One thing that I did not think about was any consideration or doubt about the choice that I made.  I had expected to feel excitement, freedom, and a sense of adventure.  I did not.  Failing that, I had expected to feel doubt and worry that I was throwing my life away, or making a stupid decision.  I didn't feel that way either.  I didn't feel much of anything really.  My everything was tied up in each individual footstep and each individual breath.  I rationed my water, but I knew that at some point, I might have to hitch a ride to the nearest town in order to restock.  I was in the type of place where you would come across signs saying "next fuel stop, 12,163 miles away," and I was pretty sure that I didn't have enough water to walk that far.  It was hot as hell out.  I had soaked a bandanna in water and wrapped it around my head, but within minutes it felt like jacuzzi water leaking down the back of my neck and the front of my shirt.  Sometimes, when I walked in the middle of the freeway for novelty's sake, my shoes would pull the melting asphalt along with it, and black tar covered the bottoms of my Reebok hi-tops. 

As the sun started to slink behind the horizon that first night, I realized that I would have to decide on a sleeping situation.  Without a tent, my main concerns were snakes, scorpions, fire ants and spiders.  As I was limited in my ability to do anything about any of that, I benignly ignored the possibilities.  I left the comfort of the paved road and found a small outcropping of rocks a quarter mile off the shoulder.  I looked around carefully for ant holes or piles, and for smooth tracks where snakes may have slithered.  I didn't know how to look around for signs of scorpions, or even if there existed such a methodology.  To a novice eye like mine, everything looked as safe as I could be assured of, and I pulled out my sleeping bag from the backpack.  A foam pad would have been an awesome thing to bring, but it had somehow escaped my attention during the packing process.  I slipped inside the synthetic sleeping bag, freshly purchased from my local REI, and waited for the sun to go down.  I wasn't hungry.  I wasn't even thirsty, so I just watched the light slowly make its escape, dwindling until it was just a sliver of gold over the end of the earth, and then disappearing completely.

3 comments:

Venom said...

The image of the hot asphalt pulling up, stuck to the bottoms of your shoes, as you walked - I loved it.
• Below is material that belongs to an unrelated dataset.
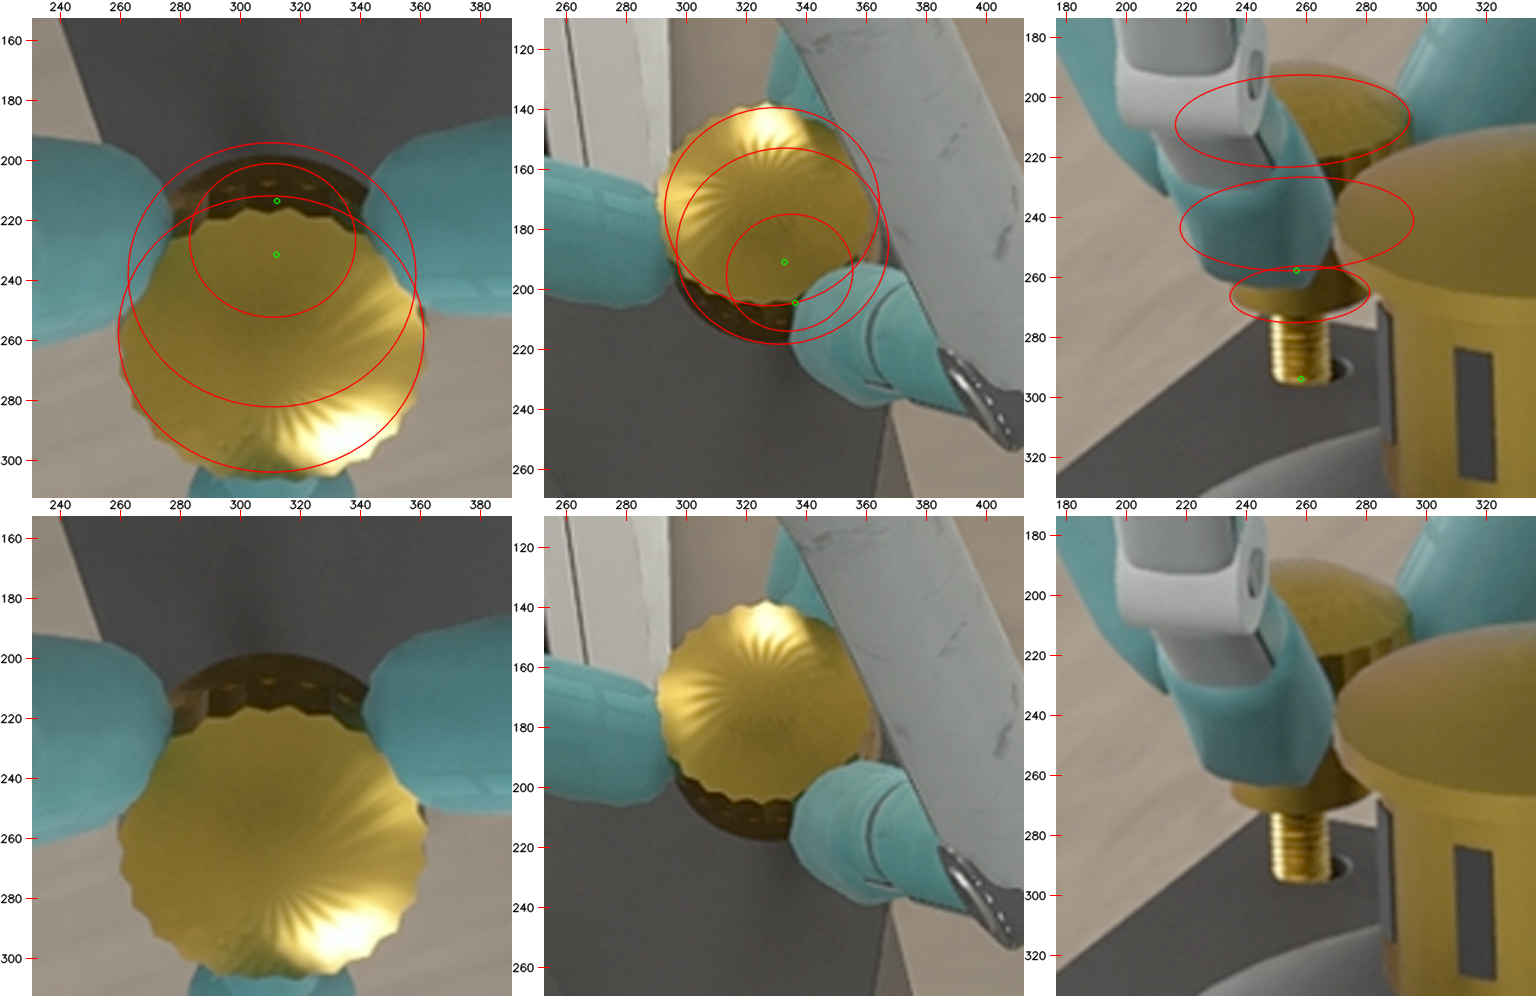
Also, the thing about the jacuzzi water running down your neck and chest?
Wow, it was HOT in here, I mean, OUT THERE.

Bryan Schatz said...

Hey. Very nice. This is my favorite so far of this group. Are you planning on weaving more of your actual life with the whiskey character?
Where are you heading and why? (I assume that's not entirely know yet?)

Anonymous said...

LIKE. And ditto Bryan's questions. And why Reebok hi-tops, old man?